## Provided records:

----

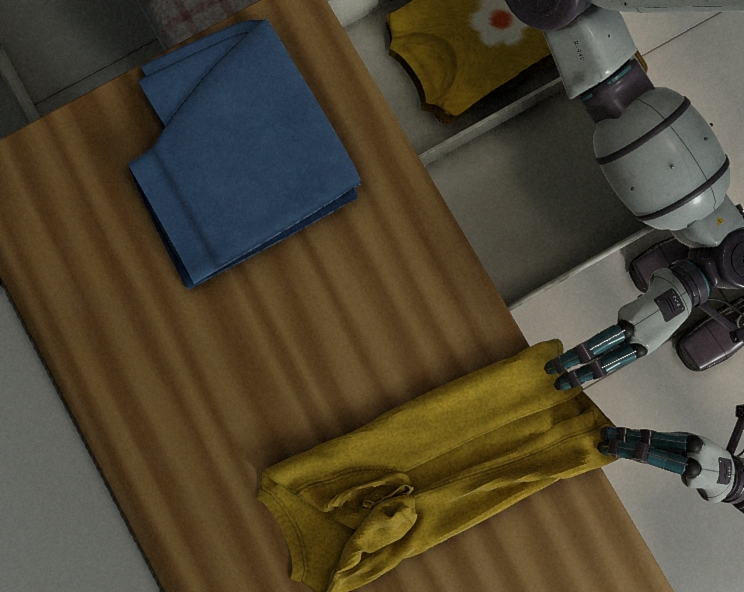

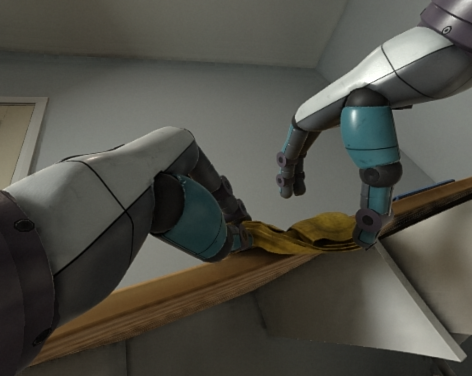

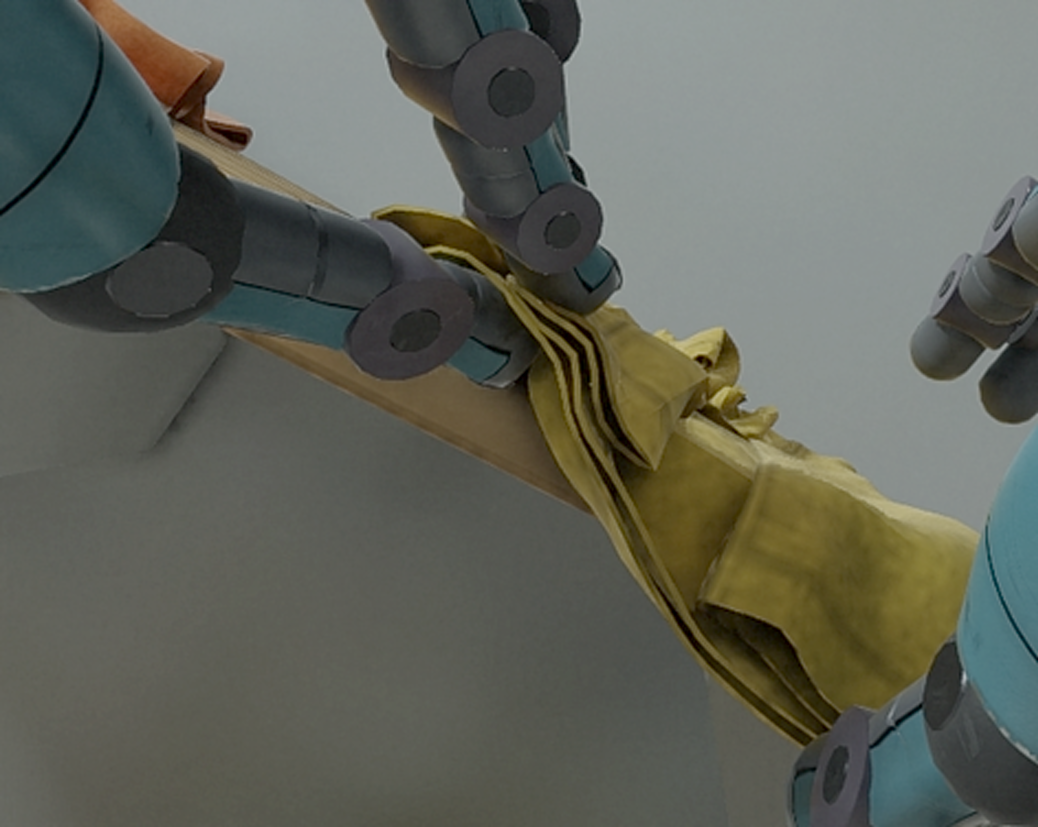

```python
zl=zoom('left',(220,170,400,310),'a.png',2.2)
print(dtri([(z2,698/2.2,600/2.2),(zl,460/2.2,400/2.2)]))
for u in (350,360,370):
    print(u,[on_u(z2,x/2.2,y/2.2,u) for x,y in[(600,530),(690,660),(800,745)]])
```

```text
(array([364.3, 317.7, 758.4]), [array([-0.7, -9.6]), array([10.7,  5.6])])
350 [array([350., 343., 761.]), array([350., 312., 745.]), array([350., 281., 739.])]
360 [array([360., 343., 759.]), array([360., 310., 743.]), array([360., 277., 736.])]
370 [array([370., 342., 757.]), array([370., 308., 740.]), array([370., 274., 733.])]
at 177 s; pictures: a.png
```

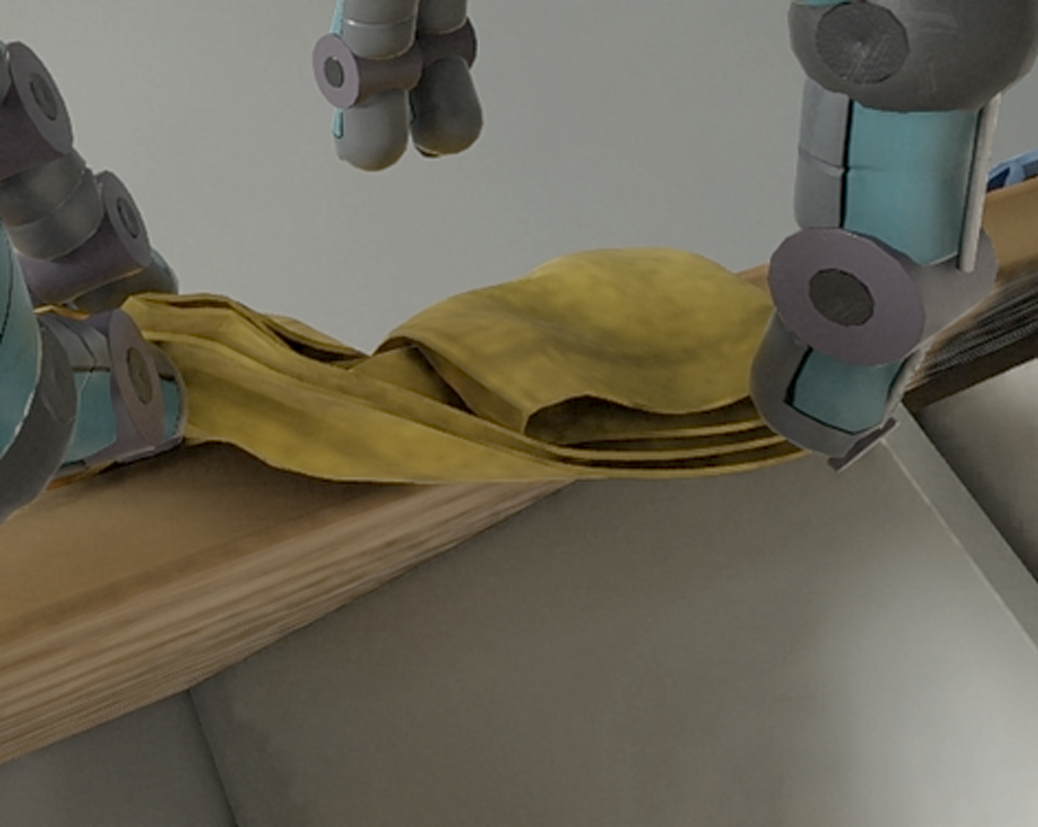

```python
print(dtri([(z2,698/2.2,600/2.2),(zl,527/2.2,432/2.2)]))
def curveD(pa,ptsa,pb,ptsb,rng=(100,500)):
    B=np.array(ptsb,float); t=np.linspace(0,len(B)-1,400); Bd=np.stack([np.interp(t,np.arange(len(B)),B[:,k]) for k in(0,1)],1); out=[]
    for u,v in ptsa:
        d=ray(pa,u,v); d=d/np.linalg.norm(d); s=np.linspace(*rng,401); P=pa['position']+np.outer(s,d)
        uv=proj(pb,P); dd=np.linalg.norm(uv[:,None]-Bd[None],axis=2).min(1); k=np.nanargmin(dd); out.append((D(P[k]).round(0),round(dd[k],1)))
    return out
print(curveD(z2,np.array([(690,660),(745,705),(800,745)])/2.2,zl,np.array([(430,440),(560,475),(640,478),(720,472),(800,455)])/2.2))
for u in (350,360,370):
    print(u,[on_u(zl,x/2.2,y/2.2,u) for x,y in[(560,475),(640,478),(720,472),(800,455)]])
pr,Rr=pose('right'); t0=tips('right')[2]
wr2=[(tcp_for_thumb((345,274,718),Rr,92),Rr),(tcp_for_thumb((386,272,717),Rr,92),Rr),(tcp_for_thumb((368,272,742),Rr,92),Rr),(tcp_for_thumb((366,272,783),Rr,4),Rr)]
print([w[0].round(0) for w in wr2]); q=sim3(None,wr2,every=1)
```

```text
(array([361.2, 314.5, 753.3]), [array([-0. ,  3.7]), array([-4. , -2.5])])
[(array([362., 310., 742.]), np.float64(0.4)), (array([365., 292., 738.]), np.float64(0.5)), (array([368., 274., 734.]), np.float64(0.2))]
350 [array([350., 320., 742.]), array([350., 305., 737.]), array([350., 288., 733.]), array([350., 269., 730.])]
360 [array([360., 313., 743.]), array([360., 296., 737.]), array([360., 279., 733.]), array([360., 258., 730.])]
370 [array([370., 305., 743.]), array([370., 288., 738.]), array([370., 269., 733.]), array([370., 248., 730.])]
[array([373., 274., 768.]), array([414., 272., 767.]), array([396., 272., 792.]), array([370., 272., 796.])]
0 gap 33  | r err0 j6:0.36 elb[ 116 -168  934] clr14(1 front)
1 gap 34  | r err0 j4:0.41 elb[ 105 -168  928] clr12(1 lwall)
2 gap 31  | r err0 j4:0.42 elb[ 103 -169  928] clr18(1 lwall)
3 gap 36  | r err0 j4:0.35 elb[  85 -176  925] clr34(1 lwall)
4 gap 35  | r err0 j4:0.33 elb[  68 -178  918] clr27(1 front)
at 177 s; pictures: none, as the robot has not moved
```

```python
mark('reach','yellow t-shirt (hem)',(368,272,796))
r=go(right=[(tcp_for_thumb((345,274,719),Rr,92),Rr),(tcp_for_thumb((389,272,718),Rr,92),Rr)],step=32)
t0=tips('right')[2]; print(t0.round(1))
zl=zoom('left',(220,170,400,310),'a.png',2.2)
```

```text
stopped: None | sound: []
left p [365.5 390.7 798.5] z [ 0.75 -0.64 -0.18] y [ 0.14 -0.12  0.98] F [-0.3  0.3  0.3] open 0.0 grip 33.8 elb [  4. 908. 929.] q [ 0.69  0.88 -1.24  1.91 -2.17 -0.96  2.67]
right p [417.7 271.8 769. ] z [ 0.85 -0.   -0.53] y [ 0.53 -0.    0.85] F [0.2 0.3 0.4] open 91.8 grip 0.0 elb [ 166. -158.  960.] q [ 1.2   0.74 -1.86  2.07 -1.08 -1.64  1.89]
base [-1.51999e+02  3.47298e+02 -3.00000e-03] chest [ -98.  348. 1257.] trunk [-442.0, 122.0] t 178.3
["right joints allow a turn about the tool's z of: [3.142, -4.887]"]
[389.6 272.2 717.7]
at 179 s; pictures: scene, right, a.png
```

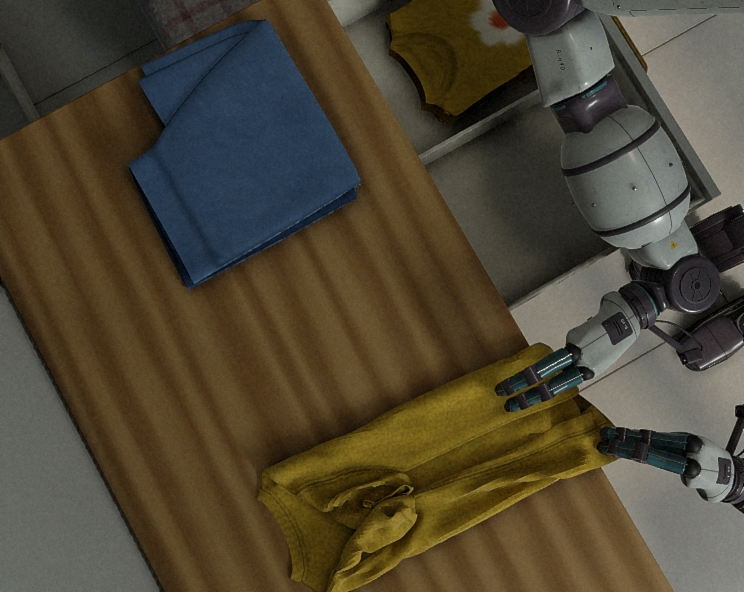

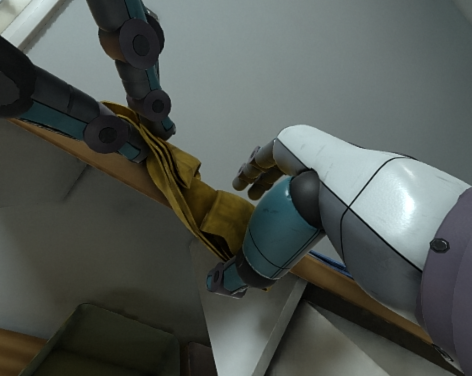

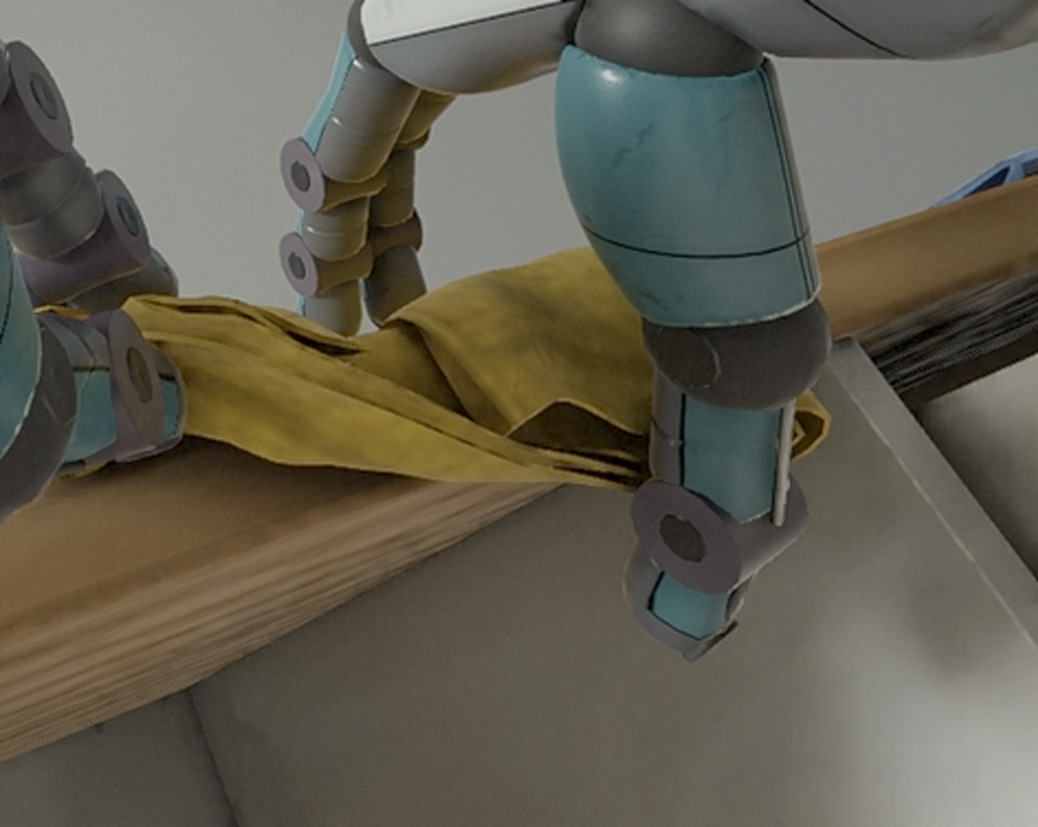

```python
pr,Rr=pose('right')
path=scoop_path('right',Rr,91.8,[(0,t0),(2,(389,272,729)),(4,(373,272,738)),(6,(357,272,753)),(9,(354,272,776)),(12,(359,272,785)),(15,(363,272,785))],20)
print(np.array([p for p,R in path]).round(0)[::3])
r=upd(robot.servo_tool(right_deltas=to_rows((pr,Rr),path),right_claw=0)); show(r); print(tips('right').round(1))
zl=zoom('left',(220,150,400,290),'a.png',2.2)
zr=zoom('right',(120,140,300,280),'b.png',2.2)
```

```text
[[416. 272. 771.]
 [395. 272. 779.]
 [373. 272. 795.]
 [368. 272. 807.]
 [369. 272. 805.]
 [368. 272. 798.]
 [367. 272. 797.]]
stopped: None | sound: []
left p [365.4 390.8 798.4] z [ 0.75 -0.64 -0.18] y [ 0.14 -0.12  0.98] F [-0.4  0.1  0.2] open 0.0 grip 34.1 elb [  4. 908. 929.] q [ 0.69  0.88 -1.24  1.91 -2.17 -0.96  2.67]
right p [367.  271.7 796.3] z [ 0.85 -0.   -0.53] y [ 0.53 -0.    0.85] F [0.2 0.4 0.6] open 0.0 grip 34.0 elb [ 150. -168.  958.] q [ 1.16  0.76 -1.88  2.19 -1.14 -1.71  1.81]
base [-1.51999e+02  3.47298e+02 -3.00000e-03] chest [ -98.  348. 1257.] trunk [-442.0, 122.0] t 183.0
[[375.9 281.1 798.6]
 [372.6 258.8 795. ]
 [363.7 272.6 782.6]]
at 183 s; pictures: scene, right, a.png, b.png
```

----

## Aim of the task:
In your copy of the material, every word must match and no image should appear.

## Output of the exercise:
```python
zl=zoom('left',(220,170,400,310),'a.png',2.2)
print(dtri([(z2,698/2.2,600/2.2),(zl,460/2.2,400/2.2)]))
for u in (350,360,370):
    print(u,[on_u(z2,x/2.2,y/2.2,u) for x,y in[(600,530),(690,660),(800,745)]])
```

```text
(array([364.3, 317.7, 758.4]), [array([-0.7, -9.6]), array([10.7,  5.6])])
350 [array([350., 343., 761.]), array([350., 312., 745.]), array([350., 281., 739.])]
360 [array([360., 343., 759.]), array([360., 310., 743.]), array([360., 277., 736.])]
370 [array([370., 342., 757.]), array([370., 308., 740.]), array([370., 274., 733.])]
at 177 s; pictures: a.png
```


```python
print(dtri([(z2,698/2.2,600/2.2),(zl,527/2.2,432/2.2)]))
def curveD(pa,ptsa,pb,ptsb,rng=(100,500)):
    B=np.array(ptsb,float); t=np.linspace(0,len(B)-1,400); Bd=np.stack([np.interp(t,np.arange(len(B)),B[:,k]) for k in(0,1)],1); out=[]
    for u,v in ptsa:
        d=ray(pa,u,v); d=d/np.linalg.norm(d); s=np.linspace(*rng,401); P=pa['position']+np.outer(s,d)
        uv=proj(pb,P); dd=np.linalg.norm(uv[:,None]-Bd[None],axis=2).min(1); k=np.nanargmin(dd); out.append((D(P[k]).round(0),round(dd[k],1)))
    return out
print(curveD(z2,np.array([(690,660),(745,705),(800,745)])/2.2,zl,np.array([(430,440),(560,475),(640,478),(720,472),(800,455)])/2.2))
for u in (350,360,370):
    print(u,[on_u(zl,x/2.2,y/2.2,u) for x,y in[(560,475),(640,478),(720,472),(800,455)]])
pr,Rr=pose('right'); t0=tips('right')[2]
wr2=[(tcp_for_thumb((345,274,718),Rr,92),Rr),(tcp_for_thumb((386,272,717),Rr,92),Rr),(tcp_for_thumb((368,272,742),Rr,92),Rr),(tcp_for_thumb((366,272,783),Rr,4),Rr)]
print([w[0].round(0) for w in wr2]); q=sim3(None,wr2,every=1)
```

```text
(array([361.2, 314.5, 753.3]), [array([-0. ,  3.7]), array([-4. , -2.5])])
[(array([362., 310., 742.]), np.float64(0.4)), (array([365., 292., 738.]), np.float64(0.5)), (array([368., 274., 734.]), np.float64(0.2))]
350 [array([350., 320., 742.]), array([350., 305., 737.]), array([350., 288., 733.]), array([350., 269., 730.])]
360 [array([360., 313., 743.]), array([360., 296., 737.]), array([360., 279., 733.]), array([360., 258., 730.])]
370 [array([370., 305., 743.]), array([370., 288., 738.]), array([370., 269., 733.]), array([370., 248., 730.])]
[array([373., 274., 768.]), array([414., 272., 767.]), array([396., 272., 792.]), array([370., 272., 796.])]
0 gap 33  | r err0 j6:0.36 elb[ 116 -168  934] clr14(1 front)
1 gap 34  | r err0 j4:0.41 elb[ 105 -168  928] clr12(1 lwall)
2 gap 31  | r err0 j4:0.42 elb[ 103 -169  928] clr18(1 lwall)
3 gap 36  | r err0 j4:0.35 elb[  85 -176  925] clr34(1 lwall)
4 gap 35  | r err0 j4:0.33 elb[  68 -178  918] clr27(1 front)
at 177 s; pictures: none, as the robot has not moved
```

```python
mark('reach','yellow t-shirt (hem)',(368,272,796))
r=go(right=[(tcp_for_thumb((345,274,719),Rr,92),Rr),(tcp_for_thumb((389,272,718),Rr,92),Rr)],step=32)
t0=tips('right')[2]; print(t0.round(1))
zl=zoom('left',(220,170,400,310),'a.png',2.2)
```

```text
stopped: None | sound: []
left p [365.5 390.7 798.5] z [ 0.75 -0.64 -0.18] y [ 0.14 -0.12  0.98] F [-0.3  0.3  0.3] open 0.0 grip 33.8 elb [  4. 908. 929.] q [ 0.69  0.88 -1.24  1.91 -2.17 -0.96  2.67]
right p [417.7 271.8 769. ] z [ 0.85 -0.   -0.53] y [ 0.53 -0.    0.85] F [0.2 0.3 0.4] open 91.8 grip 0.0 elb [ 166. -158.  960.] q [ 1.2   0.74 -1.86  2.07 -1.08 -1.64  1.89]
base [-1.51999e+02  3.47298e+02 -3.00000e-03] chest [ -98.  348. 1257.] trunk [-442.0, 122.0] t 178.3
["right joints allow a turn about the tool's z of: [3.142, -4.887]"]
[389.6 272.2 717.7]
at 179 s; pictures: scene, right, a.png
```




```python
pr,Rr=pose('right')
path=scoop_path('right',Rr,91.8,[(0,t0),(2,(389,272,729)),(4,(373,272,738)),(6,(357,272,753)),(9,(354,272,776)),(12,(359,272,785)),(15,(363,272,785))],20)
print(np.array([p for p,R in path]).round(0)[::3])
r=upd(robot.servo_tool(right_deltas=to_rows((pr,Rr),path),right_claw=0)); show(r); print(tips('right').round(1))
zl=zoom('left',(220,150,400,290),'a.png',2.2)
zr=zoom('right',(120,140,300,280),'b.png',2.2)
```

```text
[[416. 272. 771.]
 [395. 272. 779.]
 [373. 272. 795.]
 [368. 272. 807.]
 [369. 272. 805.]
 [368. 272. 798.]
 [367. 272. 797.]]
stopped: None | sound: []
left p [365.4 390.8 798.4] z [ 0.75 -0.64 -0.18] y [ 0.14 -0.12  0.98] F [-0.4  0.1  0.2] open 0.0 grip 34.1 elb [  4. 908. 929.] q [ 0.69  0.88 -1.24  1.91 -2.17 -0.96  2.67]
right p [367.  271.7 796.3] z [ 0.85 -0.   -0.53] y [ 0.53 -0.    0.85] F [0.2 0.4 0.6] open 0.0 grip 34.0 elb [ 150. -168.  958.] q [ 1.16  0.76 -1.88  2.19 -1.14 -1.71  1.81]
base [-1.51999e+02  3.47298e+02 -3.00000e-03] chest [ -98.  348. 1257.] trunk [-442.0, 122.0] t 183.0
[[375.9 281.1 798.6]
 [372.6 258.8 795. ]
 [363.7 272.6 782.6]]
at 183 s; pictures: scene, right, a.png, b.png
```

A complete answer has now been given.